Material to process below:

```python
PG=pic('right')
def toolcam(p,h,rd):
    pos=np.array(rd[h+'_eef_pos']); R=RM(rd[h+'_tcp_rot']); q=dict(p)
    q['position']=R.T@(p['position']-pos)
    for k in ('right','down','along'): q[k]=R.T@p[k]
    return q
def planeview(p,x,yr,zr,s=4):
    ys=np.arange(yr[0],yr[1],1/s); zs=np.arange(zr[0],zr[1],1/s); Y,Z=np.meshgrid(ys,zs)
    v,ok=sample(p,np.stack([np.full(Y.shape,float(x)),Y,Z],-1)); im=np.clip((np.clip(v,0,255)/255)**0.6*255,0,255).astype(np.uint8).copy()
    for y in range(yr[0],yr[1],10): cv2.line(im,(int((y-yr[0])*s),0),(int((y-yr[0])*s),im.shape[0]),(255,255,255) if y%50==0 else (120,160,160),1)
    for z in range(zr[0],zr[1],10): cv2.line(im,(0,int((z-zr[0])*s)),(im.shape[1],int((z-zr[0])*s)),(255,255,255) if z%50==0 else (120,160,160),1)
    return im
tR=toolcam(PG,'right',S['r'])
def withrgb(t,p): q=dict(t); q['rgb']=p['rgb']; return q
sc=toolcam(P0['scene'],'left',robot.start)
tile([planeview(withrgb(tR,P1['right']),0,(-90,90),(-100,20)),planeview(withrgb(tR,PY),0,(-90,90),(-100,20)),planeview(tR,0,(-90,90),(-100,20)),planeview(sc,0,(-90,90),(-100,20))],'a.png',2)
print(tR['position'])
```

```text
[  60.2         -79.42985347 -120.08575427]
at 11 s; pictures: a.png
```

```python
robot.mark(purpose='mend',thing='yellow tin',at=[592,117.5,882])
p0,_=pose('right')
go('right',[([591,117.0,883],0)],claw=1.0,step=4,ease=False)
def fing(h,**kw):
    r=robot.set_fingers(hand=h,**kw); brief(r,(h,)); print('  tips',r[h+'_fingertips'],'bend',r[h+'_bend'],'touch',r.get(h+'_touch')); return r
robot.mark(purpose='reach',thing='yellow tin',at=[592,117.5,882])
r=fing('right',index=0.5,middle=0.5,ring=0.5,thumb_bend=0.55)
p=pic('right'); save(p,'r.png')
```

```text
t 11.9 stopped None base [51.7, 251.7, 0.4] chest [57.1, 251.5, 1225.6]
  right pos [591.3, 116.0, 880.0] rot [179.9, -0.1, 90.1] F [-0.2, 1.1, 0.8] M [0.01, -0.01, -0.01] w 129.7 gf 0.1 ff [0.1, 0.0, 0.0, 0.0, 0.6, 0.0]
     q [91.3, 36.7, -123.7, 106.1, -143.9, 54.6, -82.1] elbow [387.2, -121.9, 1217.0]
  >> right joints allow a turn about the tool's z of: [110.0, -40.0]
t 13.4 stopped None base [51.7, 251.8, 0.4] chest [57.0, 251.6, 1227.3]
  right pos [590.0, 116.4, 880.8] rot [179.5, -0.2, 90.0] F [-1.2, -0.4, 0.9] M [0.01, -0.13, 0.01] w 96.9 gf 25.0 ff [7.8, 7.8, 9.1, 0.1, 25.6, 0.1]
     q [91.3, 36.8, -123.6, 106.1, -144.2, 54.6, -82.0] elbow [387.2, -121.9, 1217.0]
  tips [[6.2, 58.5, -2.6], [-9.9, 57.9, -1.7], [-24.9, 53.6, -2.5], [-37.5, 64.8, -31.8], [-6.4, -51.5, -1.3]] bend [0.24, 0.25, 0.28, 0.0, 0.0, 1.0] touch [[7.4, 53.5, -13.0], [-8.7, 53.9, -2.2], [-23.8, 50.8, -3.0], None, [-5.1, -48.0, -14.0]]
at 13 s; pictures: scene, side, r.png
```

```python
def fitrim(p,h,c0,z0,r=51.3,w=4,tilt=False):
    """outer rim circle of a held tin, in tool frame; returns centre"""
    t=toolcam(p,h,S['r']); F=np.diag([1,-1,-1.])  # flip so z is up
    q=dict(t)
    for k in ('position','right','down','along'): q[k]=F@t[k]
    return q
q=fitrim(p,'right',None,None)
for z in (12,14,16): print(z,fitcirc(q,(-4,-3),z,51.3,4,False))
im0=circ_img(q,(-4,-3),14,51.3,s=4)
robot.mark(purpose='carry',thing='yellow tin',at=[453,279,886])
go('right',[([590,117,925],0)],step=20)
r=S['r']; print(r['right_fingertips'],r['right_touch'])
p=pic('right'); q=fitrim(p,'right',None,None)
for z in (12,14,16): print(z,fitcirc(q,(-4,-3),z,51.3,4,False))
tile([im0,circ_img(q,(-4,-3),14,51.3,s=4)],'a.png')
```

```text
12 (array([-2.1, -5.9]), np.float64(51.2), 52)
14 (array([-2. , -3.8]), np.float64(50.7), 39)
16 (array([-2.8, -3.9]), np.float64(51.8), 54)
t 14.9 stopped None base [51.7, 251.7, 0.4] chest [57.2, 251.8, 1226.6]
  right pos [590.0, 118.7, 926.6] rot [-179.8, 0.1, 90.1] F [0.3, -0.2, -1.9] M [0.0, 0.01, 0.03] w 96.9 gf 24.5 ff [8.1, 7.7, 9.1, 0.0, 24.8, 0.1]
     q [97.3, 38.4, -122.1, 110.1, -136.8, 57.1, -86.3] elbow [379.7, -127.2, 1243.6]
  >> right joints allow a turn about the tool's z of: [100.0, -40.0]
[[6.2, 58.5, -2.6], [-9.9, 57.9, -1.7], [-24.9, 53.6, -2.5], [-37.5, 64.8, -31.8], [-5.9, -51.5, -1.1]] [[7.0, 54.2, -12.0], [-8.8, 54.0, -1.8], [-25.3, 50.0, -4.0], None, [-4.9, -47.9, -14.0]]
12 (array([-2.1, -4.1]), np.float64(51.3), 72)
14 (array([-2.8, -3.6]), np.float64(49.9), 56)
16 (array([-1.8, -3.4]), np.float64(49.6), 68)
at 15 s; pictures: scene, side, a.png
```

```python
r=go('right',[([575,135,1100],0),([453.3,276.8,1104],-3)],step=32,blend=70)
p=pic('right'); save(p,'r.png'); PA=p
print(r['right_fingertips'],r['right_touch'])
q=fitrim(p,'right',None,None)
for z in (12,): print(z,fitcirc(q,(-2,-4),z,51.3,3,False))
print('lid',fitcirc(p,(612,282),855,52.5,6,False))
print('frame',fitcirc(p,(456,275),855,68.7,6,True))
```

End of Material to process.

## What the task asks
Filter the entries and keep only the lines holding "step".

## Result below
go('right',[([591,117.0,883],0)],claw=1.0,step=4,ease=False)
go('right',[([590,117,925],0)],step=20)
r=go('right',[([575,135,1100],0),([453.3,276.8,1104],-3)],step=32,blend=70)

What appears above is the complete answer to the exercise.